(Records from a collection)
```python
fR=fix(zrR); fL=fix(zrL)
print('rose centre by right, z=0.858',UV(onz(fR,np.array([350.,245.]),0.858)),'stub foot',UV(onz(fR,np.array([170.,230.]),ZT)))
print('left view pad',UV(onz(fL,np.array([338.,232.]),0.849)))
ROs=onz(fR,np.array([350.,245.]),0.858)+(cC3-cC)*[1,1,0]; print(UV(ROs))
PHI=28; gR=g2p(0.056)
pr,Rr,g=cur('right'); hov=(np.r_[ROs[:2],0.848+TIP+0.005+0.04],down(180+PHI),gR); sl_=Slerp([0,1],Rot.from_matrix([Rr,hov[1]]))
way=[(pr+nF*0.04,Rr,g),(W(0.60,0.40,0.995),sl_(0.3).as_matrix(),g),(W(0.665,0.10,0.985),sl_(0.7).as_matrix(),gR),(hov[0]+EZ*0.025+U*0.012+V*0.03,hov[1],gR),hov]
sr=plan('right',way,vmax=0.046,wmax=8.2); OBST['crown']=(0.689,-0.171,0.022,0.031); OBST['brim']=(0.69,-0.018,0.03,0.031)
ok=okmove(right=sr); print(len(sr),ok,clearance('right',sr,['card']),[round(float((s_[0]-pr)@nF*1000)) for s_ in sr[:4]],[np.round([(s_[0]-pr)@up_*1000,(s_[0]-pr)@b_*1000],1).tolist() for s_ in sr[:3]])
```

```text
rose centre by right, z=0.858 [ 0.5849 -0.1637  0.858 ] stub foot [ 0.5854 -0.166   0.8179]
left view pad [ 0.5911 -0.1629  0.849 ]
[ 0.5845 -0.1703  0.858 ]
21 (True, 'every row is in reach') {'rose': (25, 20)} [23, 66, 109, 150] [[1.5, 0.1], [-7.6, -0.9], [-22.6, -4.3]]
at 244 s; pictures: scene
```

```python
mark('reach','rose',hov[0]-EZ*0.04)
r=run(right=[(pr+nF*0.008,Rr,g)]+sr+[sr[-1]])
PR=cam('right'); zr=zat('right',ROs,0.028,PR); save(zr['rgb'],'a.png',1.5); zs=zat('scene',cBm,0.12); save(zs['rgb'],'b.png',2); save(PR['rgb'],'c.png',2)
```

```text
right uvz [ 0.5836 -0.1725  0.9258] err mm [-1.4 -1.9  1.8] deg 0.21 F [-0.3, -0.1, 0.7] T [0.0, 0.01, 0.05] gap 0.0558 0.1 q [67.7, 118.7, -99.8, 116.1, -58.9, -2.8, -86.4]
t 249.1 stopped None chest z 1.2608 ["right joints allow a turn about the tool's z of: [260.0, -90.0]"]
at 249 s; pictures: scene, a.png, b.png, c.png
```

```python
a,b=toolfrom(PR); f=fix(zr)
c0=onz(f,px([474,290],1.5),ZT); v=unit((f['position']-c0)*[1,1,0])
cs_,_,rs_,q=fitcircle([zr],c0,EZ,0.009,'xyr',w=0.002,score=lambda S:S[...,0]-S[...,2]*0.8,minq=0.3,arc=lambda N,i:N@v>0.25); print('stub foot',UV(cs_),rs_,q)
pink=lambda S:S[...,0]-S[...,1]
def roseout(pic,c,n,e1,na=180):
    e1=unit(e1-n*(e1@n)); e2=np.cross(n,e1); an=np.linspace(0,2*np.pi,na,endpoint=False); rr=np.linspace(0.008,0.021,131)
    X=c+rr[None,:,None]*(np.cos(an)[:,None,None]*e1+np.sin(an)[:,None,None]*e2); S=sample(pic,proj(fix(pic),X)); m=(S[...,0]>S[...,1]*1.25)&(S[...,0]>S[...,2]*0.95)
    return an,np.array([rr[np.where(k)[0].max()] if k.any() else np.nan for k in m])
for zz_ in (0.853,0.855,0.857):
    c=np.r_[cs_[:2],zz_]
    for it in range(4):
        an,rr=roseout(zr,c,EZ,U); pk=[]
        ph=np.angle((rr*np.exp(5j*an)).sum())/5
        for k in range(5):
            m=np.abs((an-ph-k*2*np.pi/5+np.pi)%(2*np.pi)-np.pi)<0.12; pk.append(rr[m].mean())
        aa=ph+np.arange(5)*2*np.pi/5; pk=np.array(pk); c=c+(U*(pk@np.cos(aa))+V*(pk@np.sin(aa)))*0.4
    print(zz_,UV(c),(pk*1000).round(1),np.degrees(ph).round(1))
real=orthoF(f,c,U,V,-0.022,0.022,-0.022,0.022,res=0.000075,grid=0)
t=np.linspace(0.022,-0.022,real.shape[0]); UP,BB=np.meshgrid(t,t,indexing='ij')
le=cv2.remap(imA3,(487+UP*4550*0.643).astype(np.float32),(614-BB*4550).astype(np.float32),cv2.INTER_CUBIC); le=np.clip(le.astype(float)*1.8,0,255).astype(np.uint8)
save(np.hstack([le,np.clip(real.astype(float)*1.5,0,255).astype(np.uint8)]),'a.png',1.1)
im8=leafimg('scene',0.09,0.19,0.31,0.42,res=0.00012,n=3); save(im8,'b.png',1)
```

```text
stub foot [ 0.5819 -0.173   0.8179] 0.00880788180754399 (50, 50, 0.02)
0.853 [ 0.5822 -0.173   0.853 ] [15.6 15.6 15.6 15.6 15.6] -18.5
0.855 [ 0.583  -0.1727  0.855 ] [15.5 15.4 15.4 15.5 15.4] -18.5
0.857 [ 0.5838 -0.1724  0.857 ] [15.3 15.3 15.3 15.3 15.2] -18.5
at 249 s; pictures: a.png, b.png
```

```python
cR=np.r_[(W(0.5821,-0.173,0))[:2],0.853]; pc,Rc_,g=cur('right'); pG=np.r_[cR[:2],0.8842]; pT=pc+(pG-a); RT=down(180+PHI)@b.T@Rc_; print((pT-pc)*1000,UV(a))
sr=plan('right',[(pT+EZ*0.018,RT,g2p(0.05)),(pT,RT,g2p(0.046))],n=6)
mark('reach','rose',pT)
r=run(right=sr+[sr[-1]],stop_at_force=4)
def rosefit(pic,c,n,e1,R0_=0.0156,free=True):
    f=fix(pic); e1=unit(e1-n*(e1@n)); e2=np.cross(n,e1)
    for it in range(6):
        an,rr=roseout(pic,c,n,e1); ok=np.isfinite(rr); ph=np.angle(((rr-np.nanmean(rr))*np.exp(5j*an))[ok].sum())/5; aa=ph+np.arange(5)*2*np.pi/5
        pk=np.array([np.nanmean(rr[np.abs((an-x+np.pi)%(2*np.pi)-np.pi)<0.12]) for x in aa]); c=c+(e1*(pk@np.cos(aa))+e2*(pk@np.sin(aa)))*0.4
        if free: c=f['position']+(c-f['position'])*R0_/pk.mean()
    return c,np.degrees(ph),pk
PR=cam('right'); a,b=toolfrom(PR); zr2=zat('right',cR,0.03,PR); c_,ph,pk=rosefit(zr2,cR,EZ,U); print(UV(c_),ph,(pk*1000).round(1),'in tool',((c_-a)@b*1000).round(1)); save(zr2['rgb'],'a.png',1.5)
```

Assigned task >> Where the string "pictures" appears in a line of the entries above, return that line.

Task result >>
at 244 s; pictures: scene
at 249 s; pictures: scene, a.png, b.png, c.png
at 249 s; pictures: a.png, b.png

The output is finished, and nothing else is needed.